My data is structured as follows - it's all means:
Urban/Rural - nested within Urban/Rural are White-Nonwhite... I don't want to compare Urban White against Rural White, but instead Urban White against Urban Nonwhite, and Rural White against rural Nonwhite.
Is there a better way other than doing a bunch of T tests?
This is a forum mainly for questions about R, not a stats advice forum.
If it is at all possible you need to consult with a statistician one--on--one. They can discuss what the research questions are, any assumptions you are making and so on and possibly do some basic exploratory analysis.
In a pinch, you are probably much better off asking for advice on https://stats.stackexchange.com/ which is a stats advice forum.
Probably there are any number of things that are better than t-tests but it is hard to say what without a lot more information.
As a simple thought Bayesian Hierarchical or multilevel models might be a good approach but I am just trying to master the simplest Bayesian principles so I am no help.
See Bayesian multilevel models | Stata and A Primer on Bayesian Methods for Multilevel Modeling — PyMC3 3.10.0 documentation for a bit of information on them.
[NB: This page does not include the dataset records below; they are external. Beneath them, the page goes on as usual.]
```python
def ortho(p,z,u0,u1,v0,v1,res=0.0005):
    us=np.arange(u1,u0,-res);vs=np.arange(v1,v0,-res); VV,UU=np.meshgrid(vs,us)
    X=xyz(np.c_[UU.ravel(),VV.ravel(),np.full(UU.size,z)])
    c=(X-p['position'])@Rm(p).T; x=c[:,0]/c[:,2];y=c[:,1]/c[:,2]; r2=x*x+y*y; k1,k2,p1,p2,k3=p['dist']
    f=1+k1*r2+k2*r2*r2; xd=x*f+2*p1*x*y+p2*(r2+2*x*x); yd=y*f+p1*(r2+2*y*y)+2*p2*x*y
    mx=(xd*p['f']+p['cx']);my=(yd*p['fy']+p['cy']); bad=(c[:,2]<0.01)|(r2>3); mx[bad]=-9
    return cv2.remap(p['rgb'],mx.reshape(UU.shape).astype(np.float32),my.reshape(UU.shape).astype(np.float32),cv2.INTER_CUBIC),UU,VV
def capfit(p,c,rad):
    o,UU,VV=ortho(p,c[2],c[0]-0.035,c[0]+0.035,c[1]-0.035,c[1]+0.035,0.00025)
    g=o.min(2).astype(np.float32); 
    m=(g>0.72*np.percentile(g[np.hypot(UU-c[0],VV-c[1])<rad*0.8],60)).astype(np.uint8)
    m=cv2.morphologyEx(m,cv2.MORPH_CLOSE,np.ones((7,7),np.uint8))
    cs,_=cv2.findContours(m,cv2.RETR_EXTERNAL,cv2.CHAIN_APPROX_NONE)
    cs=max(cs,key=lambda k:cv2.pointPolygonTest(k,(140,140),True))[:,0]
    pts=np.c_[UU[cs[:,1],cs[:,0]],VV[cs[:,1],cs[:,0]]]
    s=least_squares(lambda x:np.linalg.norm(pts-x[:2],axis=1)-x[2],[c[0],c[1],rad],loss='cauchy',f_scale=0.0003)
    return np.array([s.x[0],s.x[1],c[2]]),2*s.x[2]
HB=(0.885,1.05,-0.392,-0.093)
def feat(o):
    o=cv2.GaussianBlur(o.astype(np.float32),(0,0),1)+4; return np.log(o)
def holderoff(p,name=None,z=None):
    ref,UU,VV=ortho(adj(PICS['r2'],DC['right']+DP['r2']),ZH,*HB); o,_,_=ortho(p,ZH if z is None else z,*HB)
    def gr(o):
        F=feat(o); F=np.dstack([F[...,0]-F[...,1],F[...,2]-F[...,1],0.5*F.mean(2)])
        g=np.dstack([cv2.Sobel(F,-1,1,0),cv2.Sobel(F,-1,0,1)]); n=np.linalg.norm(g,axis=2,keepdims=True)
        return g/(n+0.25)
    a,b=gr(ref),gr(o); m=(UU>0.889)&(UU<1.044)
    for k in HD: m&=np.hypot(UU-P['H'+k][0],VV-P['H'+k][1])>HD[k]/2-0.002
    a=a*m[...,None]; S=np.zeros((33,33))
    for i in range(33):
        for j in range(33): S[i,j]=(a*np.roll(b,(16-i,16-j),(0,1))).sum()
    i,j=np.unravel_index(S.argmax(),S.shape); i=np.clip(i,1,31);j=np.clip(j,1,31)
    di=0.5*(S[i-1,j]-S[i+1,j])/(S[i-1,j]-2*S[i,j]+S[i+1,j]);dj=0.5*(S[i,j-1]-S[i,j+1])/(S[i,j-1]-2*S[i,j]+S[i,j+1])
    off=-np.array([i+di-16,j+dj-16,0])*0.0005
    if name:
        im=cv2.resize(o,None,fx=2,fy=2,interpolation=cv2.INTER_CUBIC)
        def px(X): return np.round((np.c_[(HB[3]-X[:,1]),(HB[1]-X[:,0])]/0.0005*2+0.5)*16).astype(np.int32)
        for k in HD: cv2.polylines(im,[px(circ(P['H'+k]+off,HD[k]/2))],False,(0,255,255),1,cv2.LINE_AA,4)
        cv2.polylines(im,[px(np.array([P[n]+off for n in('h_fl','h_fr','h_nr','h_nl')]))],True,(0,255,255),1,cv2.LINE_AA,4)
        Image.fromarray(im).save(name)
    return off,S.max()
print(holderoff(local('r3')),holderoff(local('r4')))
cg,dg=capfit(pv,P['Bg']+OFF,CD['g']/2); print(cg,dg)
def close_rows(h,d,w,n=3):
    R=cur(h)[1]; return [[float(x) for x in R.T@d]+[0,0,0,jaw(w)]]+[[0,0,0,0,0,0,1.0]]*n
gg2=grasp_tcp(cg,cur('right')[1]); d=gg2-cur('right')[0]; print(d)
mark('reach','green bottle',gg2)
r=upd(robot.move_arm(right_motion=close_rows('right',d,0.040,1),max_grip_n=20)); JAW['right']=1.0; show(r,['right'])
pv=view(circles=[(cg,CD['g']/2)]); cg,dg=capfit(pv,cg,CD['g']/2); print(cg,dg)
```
Again, you need a statistician if at all possible. If you are at a university or work for a large organization they should have a stats consultant stashed in a back room somewhere. University departments such as Sociology, Psychology, and Political Science will normally have faculty with a good background in statistics.
Just a clarification about this, it is true that this forum is mainly R focused but the forum scope is data science in general so it is completely fine to make a non programming stats question, although, as Jhon said, most likely your would have better luck asking on a specialized forum.